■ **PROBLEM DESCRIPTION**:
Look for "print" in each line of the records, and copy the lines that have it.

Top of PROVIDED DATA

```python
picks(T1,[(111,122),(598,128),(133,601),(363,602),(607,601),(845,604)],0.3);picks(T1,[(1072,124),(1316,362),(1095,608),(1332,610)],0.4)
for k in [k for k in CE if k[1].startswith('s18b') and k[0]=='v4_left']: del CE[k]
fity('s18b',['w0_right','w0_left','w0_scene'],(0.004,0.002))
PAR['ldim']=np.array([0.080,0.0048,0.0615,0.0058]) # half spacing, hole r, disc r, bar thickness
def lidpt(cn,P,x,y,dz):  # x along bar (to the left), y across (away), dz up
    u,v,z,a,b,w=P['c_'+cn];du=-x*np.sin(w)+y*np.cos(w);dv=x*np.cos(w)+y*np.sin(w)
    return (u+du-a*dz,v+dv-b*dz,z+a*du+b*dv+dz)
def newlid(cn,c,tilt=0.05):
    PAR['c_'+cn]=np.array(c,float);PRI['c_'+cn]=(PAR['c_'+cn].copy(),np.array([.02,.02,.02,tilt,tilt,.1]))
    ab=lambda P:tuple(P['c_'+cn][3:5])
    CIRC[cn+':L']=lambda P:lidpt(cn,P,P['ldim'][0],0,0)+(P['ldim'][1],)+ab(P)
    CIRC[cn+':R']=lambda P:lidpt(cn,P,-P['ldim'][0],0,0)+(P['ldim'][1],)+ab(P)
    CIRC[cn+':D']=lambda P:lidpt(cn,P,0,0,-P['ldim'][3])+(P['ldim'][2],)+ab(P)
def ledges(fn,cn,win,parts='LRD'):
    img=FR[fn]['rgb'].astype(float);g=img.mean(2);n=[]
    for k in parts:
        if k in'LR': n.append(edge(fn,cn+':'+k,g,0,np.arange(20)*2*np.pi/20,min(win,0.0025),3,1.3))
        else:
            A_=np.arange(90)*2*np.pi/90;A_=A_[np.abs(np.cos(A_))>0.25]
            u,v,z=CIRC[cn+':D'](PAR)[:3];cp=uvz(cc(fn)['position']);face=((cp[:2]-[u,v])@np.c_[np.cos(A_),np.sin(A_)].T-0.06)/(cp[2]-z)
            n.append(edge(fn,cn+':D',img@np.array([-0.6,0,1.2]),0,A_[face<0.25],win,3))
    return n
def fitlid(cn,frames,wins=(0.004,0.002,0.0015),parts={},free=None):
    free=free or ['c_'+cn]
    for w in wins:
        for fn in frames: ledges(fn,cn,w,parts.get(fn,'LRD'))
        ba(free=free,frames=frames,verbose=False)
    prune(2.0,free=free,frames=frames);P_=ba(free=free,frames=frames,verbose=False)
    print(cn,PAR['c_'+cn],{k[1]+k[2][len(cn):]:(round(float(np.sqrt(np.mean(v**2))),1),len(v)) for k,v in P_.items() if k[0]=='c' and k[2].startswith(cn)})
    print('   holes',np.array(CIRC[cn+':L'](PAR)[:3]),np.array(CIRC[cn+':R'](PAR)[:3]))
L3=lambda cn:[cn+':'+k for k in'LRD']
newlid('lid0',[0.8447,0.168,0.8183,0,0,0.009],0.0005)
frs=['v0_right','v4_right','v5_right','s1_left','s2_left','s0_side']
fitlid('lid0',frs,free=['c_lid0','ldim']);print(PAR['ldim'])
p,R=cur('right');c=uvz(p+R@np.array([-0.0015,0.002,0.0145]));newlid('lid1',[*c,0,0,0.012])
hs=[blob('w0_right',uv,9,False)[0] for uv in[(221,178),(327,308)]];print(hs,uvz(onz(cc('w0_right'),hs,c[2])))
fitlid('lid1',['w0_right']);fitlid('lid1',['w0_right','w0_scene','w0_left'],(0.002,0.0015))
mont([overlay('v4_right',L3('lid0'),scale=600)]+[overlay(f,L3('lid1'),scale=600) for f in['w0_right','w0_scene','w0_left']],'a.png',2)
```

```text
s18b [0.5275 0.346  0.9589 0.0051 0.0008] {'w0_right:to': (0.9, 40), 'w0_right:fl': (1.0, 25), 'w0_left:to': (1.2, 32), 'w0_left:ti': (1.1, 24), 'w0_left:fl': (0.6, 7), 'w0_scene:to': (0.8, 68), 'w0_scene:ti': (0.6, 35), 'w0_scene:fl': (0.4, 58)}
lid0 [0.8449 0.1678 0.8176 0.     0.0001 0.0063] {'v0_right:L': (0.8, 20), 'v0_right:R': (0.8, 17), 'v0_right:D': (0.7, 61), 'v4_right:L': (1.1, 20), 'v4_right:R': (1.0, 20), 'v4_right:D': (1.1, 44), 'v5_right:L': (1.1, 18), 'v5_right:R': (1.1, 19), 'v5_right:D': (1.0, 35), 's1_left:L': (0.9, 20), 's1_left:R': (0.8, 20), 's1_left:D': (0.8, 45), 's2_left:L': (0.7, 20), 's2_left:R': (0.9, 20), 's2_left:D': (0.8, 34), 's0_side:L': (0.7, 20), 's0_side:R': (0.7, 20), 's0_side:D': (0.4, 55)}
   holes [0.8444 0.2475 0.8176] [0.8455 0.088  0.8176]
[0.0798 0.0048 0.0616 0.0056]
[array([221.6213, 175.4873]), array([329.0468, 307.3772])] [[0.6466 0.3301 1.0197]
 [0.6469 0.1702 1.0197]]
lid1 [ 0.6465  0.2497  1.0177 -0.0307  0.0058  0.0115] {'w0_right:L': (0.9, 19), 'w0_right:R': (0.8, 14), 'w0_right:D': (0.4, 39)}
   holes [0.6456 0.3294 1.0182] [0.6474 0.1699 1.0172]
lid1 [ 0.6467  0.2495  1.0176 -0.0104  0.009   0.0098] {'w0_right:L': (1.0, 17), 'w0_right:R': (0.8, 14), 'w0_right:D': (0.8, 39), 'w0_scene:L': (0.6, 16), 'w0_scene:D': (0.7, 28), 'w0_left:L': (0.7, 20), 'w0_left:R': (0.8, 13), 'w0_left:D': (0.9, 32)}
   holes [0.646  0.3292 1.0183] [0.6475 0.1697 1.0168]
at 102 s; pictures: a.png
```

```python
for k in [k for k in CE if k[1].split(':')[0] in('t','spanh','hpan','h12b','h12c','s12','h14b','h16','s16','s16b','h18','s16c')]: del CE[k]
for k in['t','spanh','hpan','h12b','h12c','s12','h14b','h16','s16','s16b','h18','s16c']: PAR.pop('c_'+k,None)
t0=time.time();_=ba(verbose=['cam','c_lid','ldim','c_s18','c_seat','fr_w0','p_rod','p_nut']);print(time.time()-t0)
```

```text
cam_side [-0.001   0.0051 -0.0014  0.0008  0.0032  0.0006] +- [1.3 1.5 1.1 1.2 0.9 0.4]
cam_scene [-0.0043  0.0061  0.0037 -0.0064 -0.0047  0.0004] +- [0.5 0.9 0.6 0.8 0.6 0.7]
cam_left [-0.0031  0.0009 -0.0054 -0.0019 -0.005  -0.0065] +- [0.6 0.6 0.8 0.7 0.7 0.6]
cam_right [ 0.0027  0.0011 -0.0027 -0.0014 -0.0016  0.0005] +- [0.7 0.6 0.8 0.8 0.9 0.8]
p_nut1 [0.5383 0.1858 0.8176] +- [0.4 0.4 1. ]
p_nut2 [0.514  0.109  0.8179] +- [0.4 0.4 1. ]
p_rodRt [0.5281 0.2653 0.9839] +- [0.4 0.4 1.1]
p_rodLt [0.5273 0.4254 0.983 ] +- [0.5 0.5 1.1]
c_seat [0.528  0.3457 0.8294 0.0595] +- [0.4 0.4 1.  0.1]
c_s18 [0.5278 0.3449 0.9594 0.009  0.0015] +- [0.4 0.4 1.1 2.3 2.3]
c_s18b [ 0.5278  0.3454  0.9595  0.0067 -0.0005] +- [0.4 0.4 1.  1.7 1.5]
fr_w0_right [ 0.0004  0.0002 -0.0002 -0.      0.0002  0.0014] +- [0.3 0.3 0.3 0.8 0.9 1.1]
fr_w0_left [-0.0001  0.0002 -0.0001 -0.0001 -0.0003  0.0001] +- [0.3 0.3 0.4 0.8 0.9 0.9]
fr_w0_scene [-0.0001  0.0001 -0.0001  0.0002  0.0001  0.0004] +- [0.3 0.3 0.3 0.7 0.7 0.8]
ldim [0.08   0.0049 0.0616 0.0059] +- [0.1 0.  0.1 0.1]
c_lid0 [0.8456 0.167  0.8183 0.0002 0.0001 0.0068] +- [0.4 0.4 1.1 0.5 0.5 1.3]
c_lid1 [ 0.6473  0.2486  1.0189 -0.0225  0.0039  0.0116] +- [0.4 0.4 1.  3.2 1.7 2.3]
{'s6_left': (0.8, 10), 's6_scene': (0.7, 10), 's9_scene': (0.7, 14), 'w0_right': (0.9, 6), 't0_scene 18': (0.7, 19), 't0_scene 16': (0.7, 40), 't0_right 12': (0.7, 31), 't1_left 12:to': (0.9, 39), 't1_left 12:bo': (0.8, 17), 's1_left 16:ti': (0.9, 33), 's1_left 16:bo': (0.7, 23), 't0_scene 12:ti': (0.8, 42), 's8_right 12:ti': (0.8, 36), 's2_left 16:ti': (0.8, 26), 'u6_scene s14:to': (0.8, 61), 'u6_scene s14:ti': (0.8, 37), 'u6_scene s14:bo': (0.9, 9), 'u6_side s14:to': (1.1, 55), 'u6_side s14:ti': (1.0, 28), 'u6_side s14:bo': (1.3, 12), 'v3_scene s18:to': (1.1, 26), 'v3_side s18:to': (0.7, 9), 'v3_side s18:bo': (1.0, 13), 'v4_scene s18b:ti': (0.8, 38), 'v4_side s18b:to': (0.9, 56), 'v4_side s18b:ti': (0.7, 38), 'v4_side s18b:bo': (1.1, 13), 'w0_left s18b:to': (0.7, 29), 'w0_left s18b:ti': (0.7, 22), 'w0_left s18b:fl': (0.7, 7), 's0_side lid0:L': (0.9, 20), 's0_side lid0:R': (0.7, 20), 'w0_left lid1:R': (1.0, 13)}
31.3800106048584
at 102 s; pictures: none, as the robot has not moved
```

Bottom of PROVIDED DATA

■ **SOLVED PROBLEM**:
    print(cn,PAR['c_'+cn],{k[1]+k[2][len(cn):]:(round(float(np.sqrt(np.mean(v**2))),1),len(v)) for k,v in P_.items() if k[0]=='c' and k[2].startswith(cn)})
    print('   holes',np.array(CIRC[cn+':L'](PAR)[:3]),np.array(CIRC[cn+':R'](PAR)[:3]))
fitlid('lid0',frs,free=['c_lid0','ldim']);print(PAR['ldim'])
hs=[blob('w0_right',uv,9,False)[0] for uv in[(221,178),(327,308)]];print(hs,uvz(onz(cc('w0_right'),hs,c[2])))
t0=time.time();_=ba(verbose=['cam','c_lid','ldim','c_s18','c_seat','fr_w0','p_rod','p_nut']);print(time.time()-t0)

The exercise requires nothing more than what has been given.